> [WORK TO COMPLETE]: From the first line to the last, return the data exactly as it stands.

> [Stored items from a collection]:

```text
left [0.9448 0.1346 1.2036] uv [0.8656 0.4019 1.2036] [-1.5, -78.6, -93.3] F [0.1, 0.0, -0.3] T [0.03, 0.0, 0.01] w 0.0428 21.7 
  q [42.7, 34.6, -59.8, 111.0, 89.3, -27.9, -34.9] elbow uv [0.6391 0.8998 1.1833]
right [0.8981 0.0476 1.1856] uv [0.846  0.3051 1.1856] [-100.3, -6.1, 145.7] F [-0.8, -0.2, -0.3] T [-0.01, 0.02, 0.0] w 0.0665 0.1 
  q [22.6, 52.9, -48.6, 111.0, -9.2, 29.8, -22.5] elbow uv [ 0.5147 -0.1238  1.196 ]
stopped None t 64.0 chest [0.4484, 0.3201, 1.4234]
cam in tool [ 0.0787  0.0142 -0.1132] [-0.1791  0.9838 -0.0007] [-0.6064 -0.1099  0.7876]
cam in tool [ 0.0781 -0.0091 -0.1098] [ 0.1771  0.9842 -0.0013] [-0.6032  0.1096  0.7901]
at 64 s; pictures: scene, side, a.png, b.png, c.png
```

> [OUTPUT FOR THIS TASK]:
```text
left [0.9448 0.1346 1.2036] uv [0.8656 0.4019 1.2036] [-1.5, -78.6, -93.3] F [0.1, 0.0, -0.3] T [0.03, 0.0, 0.01] w 0.0428 21.7 
  q [42.7, 34.6, -59.8, 111.0, 89.3, -27.9, -34.9] elbow uv [0.6391 0.8998 1.1833]
right [0.8981 0.0476 1.1856] uv [0.846  0.3051 1.1856] [-100.3, -6.1, 145.7] F [-0.8, -0.2, -0.3] T [-0.01, 0.02, 0.0] w 0.0665 0.1 
  q [22.6, 52.9, -48.6, 111.0, -9.2, 29.8, -22.5] elbow uv [ 0.5147 -0.1238  1.196 ]
stopped None t 64.0 chest [0.4484, 0.3201, 1.4234]
cam in tool [ 0.0787  0.0142 -0.1132] [-0.1791  0.9838 -0.0007] [-0.6064 -0.1099  0.7876]
cam in tool [ 0.0781 -0.0091 -0.1098] [ 0.1771  0.9842 -0.0013] [-0.6032  0.1096  0.7901]
at 64 s; pictures: scene, side, a.png, b.png, c.png
```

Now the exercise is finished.